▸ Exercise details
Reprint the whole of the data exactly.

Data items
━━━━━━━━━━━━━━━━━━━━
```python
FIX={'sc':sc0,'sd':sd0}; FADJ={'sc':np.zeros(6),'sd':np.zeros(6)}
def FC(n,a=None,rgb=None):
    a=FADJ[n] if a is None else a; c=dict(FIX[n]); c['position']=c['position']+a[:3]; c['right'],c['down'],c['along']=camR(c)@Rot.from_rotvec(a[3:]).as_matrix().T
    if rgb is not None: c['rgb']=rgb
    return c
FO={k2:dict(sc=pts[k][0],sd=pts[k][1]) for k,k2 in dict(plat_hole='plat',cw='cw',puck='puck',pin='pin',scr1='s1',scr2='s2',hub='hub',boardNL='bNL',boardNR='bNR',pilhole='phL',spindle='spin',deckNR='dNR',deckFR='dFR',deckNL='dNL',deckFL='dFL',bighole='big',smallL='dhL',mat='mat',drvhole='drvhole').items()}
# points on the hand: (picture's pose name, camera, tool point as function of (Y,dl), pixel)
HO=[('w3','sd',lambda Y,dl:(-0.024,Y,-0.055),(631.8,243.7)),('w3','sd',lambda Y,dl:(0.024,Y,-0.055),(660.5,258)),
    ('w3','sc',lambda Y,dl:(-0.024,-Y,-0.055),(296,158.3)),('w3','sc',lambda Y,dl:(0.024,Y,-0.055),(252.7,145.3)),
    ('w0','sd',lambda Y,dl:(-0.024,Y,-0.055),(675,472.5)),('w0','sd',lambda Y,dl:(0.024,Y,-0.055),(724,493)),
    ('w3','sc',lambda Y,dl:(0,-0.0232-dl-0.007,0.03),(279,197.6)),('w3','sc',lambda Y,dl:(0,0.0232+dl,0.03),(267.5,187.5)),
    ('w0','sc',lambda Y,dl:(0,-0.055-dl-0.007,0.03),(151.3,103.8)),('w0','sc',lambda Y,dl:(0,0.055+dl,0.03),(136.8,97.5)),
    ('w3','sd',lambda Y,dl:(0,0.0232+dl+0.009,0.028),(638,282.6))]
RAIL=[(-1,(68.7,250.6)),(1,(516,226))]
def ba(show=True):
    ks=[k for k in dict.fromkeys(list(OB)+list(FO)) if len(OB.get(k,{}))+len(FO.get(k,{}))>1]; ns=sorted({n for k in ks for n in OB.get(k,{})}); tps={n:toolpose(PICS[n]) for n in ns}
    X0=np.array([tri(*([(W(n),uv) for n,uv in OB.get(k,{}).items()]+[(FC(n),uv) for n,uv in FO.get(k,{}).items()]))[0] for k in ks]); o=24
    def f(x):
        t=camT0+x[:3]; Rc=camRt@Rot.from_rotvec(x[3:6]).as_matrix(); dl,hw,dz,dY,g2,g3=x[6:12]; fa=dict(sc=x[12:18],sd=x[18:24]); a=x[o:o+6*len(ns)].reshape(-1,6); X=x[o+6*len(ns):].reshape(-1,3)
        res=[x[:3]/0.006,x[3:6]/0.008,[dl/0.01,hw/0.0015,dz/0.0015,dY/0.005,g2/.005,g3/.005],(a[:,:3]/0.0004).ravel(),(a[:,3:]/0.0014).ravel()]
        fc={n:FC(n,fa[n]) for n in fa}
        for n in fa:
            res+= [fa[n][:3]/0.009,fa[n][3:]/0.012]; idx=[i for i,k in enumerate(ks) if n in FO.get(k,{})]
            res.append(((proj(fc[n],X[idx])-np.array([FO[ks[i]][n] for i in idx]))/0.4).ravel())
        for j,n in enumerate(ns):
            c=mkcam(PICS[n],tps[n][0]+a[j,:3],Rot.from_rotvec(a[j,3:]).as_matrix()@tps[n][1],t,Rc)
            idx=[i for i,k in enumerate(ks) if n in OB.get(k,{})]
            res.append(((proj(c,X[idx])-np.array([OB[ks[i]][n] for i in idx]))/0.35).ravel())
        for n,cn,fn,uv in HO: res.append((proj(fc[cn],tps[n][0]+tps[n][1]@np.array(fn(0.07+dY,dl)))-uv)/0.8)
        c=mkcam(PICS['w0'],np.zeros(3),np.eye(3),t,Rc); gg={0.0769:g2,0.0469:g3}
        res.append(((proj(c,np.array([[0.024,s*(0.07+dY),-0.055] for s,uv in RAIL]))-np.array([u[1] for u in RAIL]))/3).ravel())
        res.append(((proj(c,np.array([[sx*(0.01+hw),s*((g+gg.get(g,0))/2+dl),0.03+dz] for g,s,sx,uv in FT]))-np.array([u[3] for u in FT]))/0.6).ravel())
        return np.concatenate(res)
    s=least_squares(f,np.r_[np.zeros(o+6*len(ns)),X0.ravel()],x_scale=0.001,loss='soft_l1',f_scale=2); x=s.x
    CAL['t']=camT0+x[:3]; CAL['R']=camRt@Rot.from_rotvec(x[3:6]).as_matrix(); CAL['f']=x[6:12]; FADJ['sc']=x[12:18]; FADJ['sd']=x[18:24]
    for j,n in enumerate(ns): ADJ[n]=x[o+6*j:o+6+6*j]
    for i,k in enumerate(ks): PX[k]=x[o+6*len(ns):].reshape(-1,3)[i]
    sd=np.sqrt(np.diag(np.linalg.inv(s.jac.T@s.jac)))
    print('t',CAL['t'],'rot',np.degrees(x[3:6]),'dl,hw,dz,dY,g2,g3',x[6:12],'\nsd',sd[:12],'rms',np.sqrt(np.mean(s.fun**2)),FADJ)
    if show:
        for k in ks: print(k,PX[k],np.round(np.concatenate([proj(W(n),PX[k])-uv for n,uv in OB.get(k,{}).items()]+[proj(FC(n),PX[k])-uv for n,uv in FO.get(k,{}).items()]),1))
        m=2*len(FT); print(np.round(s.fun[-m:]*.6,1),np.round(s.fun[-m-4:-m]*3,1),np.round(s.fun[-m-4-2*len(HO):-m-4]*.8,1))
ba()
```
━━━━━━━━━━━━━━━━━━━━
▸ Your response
```python
FIX={'sc':sc0,'sd':sd0}; FADJ={'sc':np.zeros(6),'sd':np.zeros(6)}
def FC(n,a=None,rgb=None):
    a=FADJ[n] if a is None else a; c=dict(FIX[n]); c['position']=c['position']+a[:3]; c['right'],c['down'],c['along']=camR(c)@Rot.from_rotvec(a[3:]).as_matrix().T
    if rgb is not None: c['rgb']=rgb
    return c
FO={k2:dict(sc=pts[k][0],sd=pts[k][1]) for k,k2 in dict(plat_hole='plat',cw='cw',puck='puck',pin='pin',scr1='s1',scr2='s2',hub='hub',boardNL='bNL',boardNR='bNR',pilhole='phL',spindle='spin',deckNR='dNR',deckFR='dFR',deckNL='dNL',deckFL='dFL',bighole='big',smallL='dhL',mat='mat',drvhole='drvhole').items()}
# points on the hand: (picture's pose name, camera, tool point as function of (Y,dl), pixel)
HO=[('w3','sd',lambda Y,dl:(-0.024,Y,-0.055),(631.8,243.7)),('w3','sd',lambda Y,dl:(0.024,Y,-0.055),(660.5,258)),
    ('w3','sc',lambda Y,dl:(-0.024,-Y,-0.055),(296,158.3)),('w3','sc',lambda Y,dl:(0.024,Y,-0.055),(252.7,145.3)),
    ('w0','sd',lambda Y,dl:(-0.024,Y,-0.055),(675,472.5)),('w0','sd',lambda Y,dl:(0.024,Y,-0.055),(724,493)),
    ('w3','sc',lambda Y,dl:(0,-0.0232-dl-0.007,0.03),(279,197.6)),('w3','sc',lambda Y,dl:(0,0.0232+dl,0.03),(267.5,187.5)),
    ('w0','sc',lambda Y,dl:(0,-0.055-dl-0.007,0.03),(151.3,103.8)),('w0','sc',lambda Y,dl:(0,0.055+dl,0.03),(136.8,97.5)),
    ('w3','sd',lambda Y,dl:(0,0.0232+dl+0.009,0.028),(638,282.6))]
RAIL=[(-1,(68.7,250.6)),(1,(516,226))]
def ba(show=True):
    ks=[k for k in dict.fromkeys(list(OB)+list(FO)) if len(OB.get(k,{}))+len(FO.get(k,{}))>1]; ns=sorted({n for k in ks for n in OB.get(k,{})}); tps={n:toolpose(PICS[n]) for n in ns}
    X0=np.array([tri(*([(W(n),uv) for n,uv in OB.get(k,{}).items()]+[(FC(n),uv) for n,uv in FO.get(k,{}).items()]))[0] for k in ks]); o=24
    def f(x):
        t=camT0+x[:3]; Rc=camRt@Rot.from_rotvec(x[3:6]).as_matrix(); dl,hw,dz,dY,g2,g3=x[6:12]; fa=dict(sc=x[12:18],sd=x[18:24]); a=x[o:o+6*len(ns)].reshape(-1,6); X=x[o+6*len(ns):].reshape(-1,3)
        res=[x[:3]/0.006,x[3:6]/0.008,[dl/0.01,hw/0.0015,dz/0.0015,dY/0.005,g2/.005,g3/.005],(a[:,:3]/0.0004).ravel(),(a[:,3:]/0.0014).ravel()]
        fc={n:FC(n,fa[n]) for n in fa}
        for n in fa:
            res+= [fa[n][:3]/0.009,fa[n][3:]/0.012]; idx=[i for i,k in enumerate(ks) if n in FO.get(k,{})]
            res.append(((proj(fc[n],X[idx])-np.array([FO[ks[i]][n] for i in idx]))/0.4).ravel())
        for j,n in enumerate(ns):
            c=mkcam(PICS[n],tps[n][0]+a[j,:3],Rot.from_rotvec(a[j,3:]).as_matrix()@tps[n][1],t,Rc)
            idx=[i for i,k in enumerate(ks) if n in OB.get(k,{})]
            res.append(((proj(c,X[idx])-np.array([OB[ks[i]][n] for i in idx]))/0.35).ravel())
        for n,cn,fn,uv in HO: res.append((proj(fc[cn],tps[n][0]+tps[n][1]@np.array(fn(0.07+dY,dl)))-uv)/0.8)
        c=mkcam(PICS['w0'],np.zeros(3),np.eye(3),t,Rc); gg={0.0769:g2,0.0469:g3}
        res.append(((proj(c,np.array([[0.024,s*(0.07+dY),-0.055] for s,uv in RAIL]))-np.array([u[1] for u in RAIL]))/3).ravel())
        res.append(((proj(c,np.array([[sx*(0.01+hw),s*((g+gg.get(g,0))/2+dl),0.03+dz] for g,s,sx,uv in FT]))-np.array([u[3] for u in FT]))/0.6).ravel())
        return np.concatenate(res)
    s=least_squares(f,np.r_[np.zeros(o+6*len(ns)),X0.ravel()],x_scale=0.001,loss='soft_l1',f_scale=2); x=s.x
    CAL['t']=camT0+x[:3]; CAL['R']=camRt@Rot.from_rotvec(x[3:6]).as_matrix(); CAL['f']=x[6:12]; FADJ['sc']=x[12:18]; FADJ['sd']=x[18:24]
    for j,n in enumerate(ns): ADJ[n]=x[o+6*j:o+6+6*j]
    for i,k in enumerate(ks): PX[k]=x[o+6*len(ns):].reshape(-1,3)[i]
    sd=np.sqrt(np.diag(np.linalg.inv(s.jac.T@s.jac)))
    print('t',CAL['t'],'rot',np.degrees(x[3:6]),'dl,hw,dz,dY,g2,g3',x[6:12],'\nsd',sd[:12],'rms',np.sqrt(np.mean(s.fun**2)),FADJ)
    if show:
        for k in ks: print(k,PX[k],np.round(np.concatenate([proj(W(n),PX[k])-uv for n,uv in OB.get(k,{}).items()]+[proj(FC(n),PX[k])-uv for n,uv in FO.get(k,{}).items()]),1))
        m=2*len(FT); print(np.round(s.fun[-m:]*.6,1),np.round(s.fun[-m-4:-m]*3,1),np.round(s.fun[-m-4-2*len(HO):-m-4]*.8,1))
ba()
```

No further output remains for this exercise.